Del suo arresto e della successiva detenzione Ilaria ha raccontato: «Hanno messo sotto sequestro le mie scarpe e tutti i miei vestiti, ad eccezione di mutandine, reggiseno e calzini. Sono stata costretta a rivestirmi con abiti sporchi, malconci e puzzolenti che mi hanno fornito in Questura e ad indossare un paio di stivali con i tacchi a spillo che non erano della mia taglia. Per più di sei mesi non ho potuto comunicare con la mia famiglia e al momento non posso ancora comunicare con i miei avvocati italiani».
Per le prime cinque settimane in carcere, l’insegnante italiana non ha avuto abiti e biancheria di ricambio. «Al mio arrivo non mi hanno dato neanche il pacco con articoli per l’igiene intima personale che danno a tutti i detenuti. Mi sono trovata senza carta igienica, sapone e assorbenti. A giugno sono rimasta con 50 fiorini sul conto, cioè 12 centesimi di euro, e non ho potuto fare la spesa per un mese e mezzo».

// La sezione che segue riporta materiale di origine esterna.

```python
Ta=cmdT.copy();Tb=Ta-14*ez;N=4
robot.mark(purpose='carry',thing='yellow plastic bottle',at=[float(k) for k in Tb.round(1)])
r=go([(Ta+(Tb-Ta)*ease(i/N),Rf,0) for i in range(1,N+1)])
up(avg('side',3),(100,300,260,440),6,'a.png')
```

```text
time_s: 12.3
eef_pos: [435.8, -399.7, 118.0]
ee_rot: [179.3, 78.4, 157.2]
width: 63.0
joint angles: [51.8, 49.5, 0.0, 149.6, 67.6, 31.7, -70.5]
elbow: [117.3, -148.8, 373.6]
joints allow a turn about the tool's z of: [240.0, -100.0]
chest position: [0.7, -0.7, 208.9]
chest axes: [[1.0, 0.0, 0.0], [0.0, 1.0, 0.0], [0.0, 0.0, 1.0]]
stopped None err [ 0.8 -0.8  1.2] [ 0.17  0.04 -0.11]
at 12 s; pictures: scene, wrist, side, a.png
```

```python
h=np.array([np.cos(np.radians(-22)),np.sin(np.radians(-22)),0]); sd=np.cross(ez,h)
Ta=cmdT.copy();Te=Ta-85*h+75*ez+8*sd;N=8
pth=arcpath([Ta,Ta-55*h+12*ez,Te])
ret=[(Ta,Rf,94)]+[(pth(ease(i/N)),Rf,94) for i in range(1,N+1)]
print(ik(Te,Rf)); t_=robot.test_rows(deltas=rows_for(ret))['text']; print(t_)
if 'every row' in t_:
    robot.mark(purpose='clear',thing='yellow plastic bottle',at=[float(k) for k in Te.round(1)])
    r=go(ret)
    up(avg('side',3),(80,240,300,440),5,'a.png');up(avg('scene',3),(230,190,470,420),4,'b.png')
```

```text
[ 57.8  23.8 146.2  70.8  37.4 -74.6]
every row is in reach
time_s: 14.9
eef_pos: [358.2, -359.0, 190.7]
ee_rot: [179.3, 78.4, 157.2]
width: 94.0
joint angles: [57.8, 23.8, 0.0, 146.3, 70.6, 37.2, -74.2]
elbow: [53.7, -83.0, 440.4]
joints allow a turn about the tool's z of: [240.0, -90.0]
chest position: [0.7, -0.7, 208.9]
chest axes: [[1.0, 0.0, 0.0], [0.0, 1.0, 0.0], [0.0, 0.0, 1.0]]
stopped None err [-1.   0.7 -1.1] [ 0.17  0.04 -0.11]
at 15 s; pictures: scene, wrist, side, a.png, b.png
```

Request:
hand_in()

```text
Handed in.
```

Non ha avuto strumenti per pulire la cella dove resta per 23 ore su 24 ogni giorno. «Le due finestre si aprono solo di qualche centimetro. E qui si sta in cella completamente chiusa, compreso lo sportellino ad altezza cintura da cui ti passano il cibo».
Non sappiamo come evolverà la vicenda di Ilaria. Auspichiamo che possa essere giudicata con equità e, se condannata, scontare la sua pena in Italia. Ciò che in questo momento ci avvicina a lei e ci fa essere solidali alla sua sorte è ancora quel sorriso, che ci annichilisce più della vergogna di una donna ridotta in catene, alla stregua di un animale. Eppure, il suo è il sorriso di chi perdona coloro che abusano dei suoi diritti, che cercano di fiaccarne lo spirito, prima del corpo. Quel sorriso mortifica tutti noi.
Non sappiamo se Ilaria abbia commesso ciò di cui è accusata, ma sappiamo che le nostre leggi dovrebbero tutelare ogni cittadino dinanzi al rischio di essere costretto in tali condizioni di bestialità, sia esso colpevole o innocente.
Ma un sorriso, il sorriso di Ilaria, come anche quello di Patrick Zacki, o quello perduto di Giulio Regeni, possono bastare a smuovere le coscienze?
Ce lo auguriamo, consapevoli che il sacrificio e il dolore di uomini e donne liberi non potranno scongiurare il sonno della ragione.